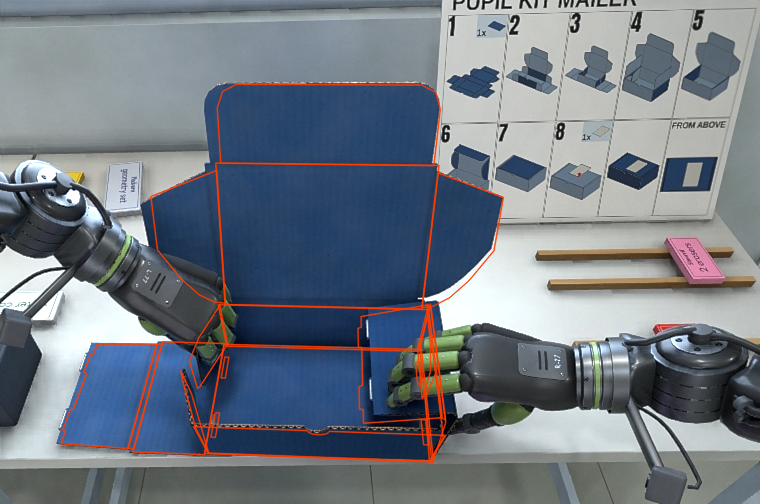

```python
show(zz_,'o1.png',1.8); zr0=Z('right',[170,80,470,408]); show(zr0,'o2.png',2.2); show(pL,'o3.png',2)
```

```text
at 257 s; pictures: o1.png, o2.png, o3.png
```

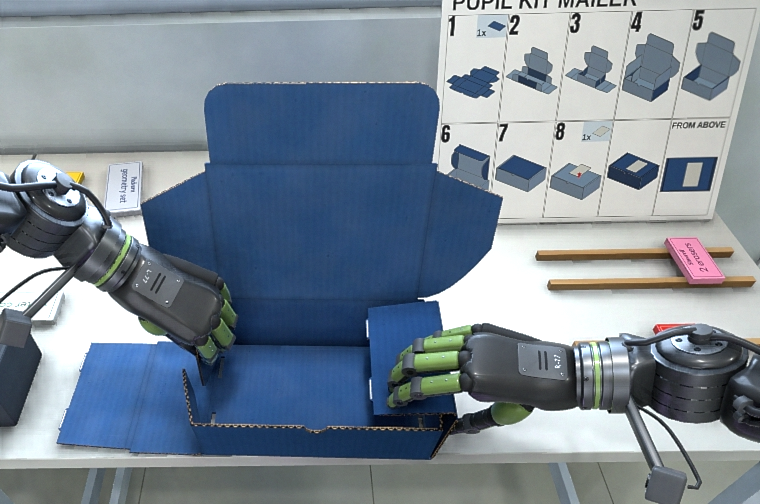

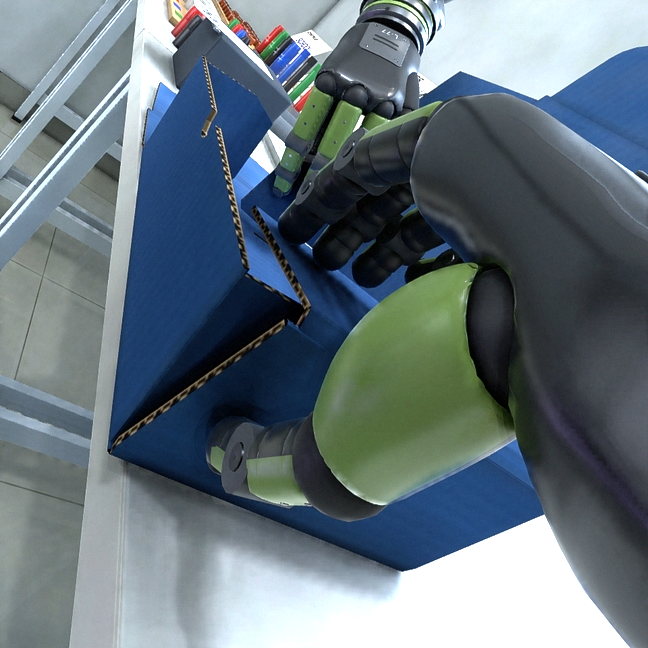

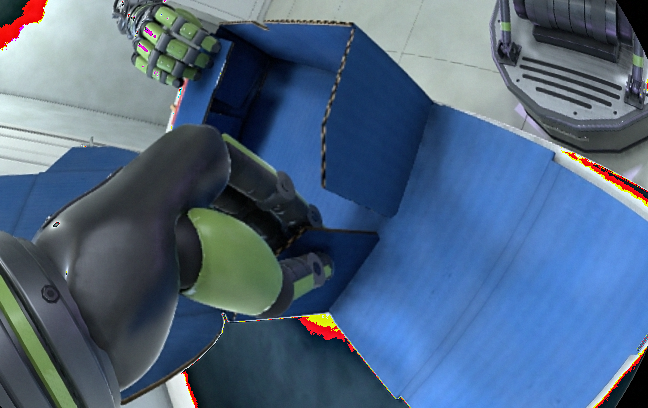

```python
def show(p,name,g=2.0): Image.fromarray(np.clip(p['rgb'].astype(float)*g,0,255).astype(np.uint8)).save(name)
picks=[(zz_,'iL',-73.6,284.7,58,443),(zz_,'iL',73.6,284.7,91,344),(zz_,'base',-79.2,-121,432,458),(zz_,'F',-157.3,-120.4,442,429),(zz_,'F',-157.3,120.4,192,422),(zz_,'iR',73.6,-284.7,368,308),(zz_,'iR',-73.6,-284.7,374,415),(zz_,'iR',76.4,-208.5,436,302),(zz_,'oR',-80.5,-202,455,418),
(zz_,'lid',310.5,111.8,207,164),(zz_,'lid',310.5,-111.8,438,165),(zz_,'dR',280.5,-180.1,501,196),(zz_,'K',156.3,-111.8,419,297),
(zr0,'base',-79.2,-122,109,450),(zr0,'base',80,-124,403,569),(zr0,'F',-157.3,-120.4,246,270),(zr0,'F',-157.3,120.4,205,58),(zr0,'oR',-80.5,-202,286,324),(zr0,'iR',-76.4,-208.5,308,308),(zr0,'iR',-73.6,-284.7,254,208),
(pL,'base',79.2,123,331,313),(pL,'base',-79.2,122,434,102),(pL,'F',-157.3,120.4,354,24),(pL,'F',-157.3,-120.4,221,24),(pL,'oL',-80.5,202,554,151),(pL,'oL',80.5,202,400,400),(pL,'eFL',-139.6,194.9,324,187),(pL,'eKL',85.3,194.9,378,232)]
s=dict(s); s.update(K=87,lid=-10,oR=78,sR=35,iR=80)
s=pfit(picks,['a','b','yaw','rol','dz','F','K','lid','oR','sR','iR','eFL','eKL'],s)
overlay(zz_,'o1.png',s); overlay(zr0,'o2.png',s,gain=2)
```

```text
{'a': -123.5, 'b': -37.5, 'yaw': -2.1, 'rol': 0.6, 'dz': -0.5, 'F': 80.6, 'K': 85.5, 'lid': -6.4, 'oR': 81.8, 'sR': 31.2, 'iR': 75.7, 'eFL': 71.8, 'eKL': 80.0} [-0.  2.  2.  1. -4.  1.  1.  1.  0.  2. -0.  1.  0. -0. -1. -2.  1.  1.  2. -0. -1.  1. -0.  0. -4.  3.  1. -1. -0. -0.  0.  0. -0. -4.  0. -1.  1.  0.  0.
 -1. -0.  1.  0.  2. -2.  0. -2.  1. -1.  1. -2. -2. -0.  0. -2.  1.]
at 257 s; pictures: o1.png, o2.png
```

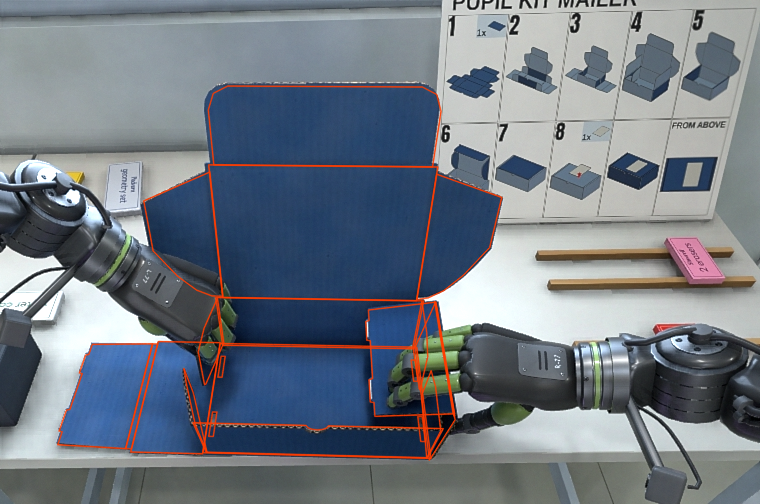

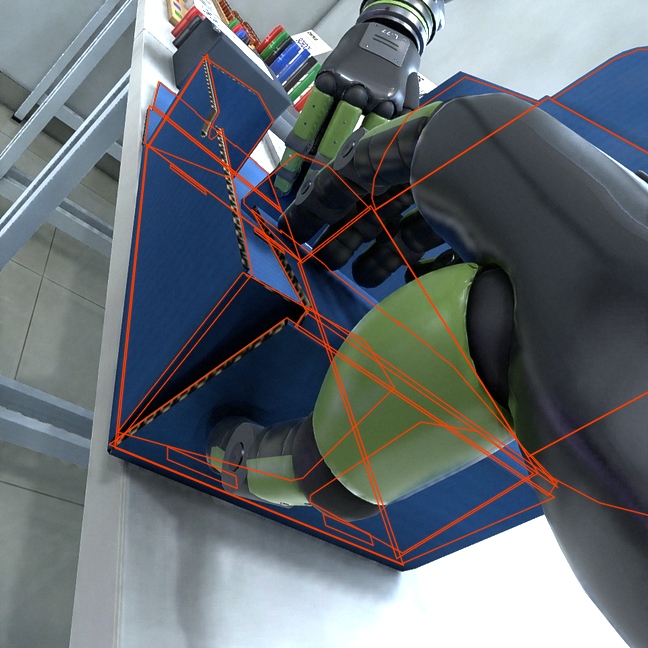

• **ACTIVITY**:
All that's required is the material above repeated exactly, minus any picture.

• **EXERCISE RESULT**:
```python
show(zz_,'o1.png',1.8); zr0=Z('right',[170,80,470,408]); show(zr0,'o2.png',2.2); show(pL,'o3.png',2)
```

```text
at 257 s; pictures: o1.png, o2.png, o3.png
```




```python
def show(p,name,g=2.0): Image.fromarray(np.clip(p['rgb'].astype(float)*g,0,255).astype(np.uint8)).save(name)
picks=[(zz_,'iL',-73.6,284.7,58,443),(zz_,'iL',73.6,284.7,91,344),(zz_,'base',-79.2,-121,432,458),(zz_,'F',-157.3,-120.4,442,429),(zz_,'F',-157.3,120.4,192,422),(zz_,'iR',73.6,-284.7,368,308),(zz_,'iR',-73.6,-284.7,374,415),(zz_,'iR',76.4,-208.5,436,302),(zz_,'oR',-80.5,-202,455,418),
(zz_,'lid',310.5,111.8,207,164),(zz_,'lid',310.5,-111.8,438,165),(zz_,'dR',280.5,-180.1,501,196),(zz_,'K',156.3,-111.8,419,297),
(zr0,'base',-79.2,-122,109,450),(zr0,'base',80,-124,403,569),(zr0,'F',-157.3,-120.4,246,270),(zr0,'F',-157.3,120.4,205,58),(zr0,'oR',-80.5,-202,286,324),(zr0,'iR',-76.4,-208.5,308,308),(zr0,'iR',-73.6,-284.7,254,208),
(pL,'base',79.2,123,331,313),(pL,'base',-79.2,122,434,102),(pL,'F',-157.3,120.4,354,24),(pL,'F',-157.3,-120.4,221,24),(pL,'oL',-80.5,202,554,151),(pL,'oL',80.5,202,400,400),(pL,'eFL',-139.6,194.9,324,187),(pL,'eKL',85.3,194.9,378,232)]
s=dict(s); s.update(K=87,lid=-10,oR=78,sR=35,iR=80)
s=pfit(picks,['a','b','yaw','rol','dz','F','K','lid','oR','sR','iR','eFL','eKL'],s)
overlay(zz_,'o1.png',s); overlay(zr0,'o2.png',s,gain=2)
```

```text
{'a': -123.5, 'b': -37.5, 'yaw': -2.1, 'rol': 0.6, 'dz': -0.5, 'F': 80.6, 'K': 85.5, 'lid': -6.4, 'oR': 81.8, 'sR': 31.2, 'iR': 75.7, 'eFL': 71.8, 'eKL': 80.0} [-0.  2.  2.  1. -4.  1.  1.  1.  0.  2. -0.  1.  0. -0. -1. -2.  1.  1.  2. -0. -1.  1. -0.  0. -4.  3.  1. -1. -0. -0.  0.  0. -0. -4.  0. -1.  1.  0.  0.
 -1. -0.  1.  0.  2. -2.  0. -2.  1. -1.  1. -2. -2. -0.  0. -2.  1.]
at 257 s; pictures: o1.png, o2.png
```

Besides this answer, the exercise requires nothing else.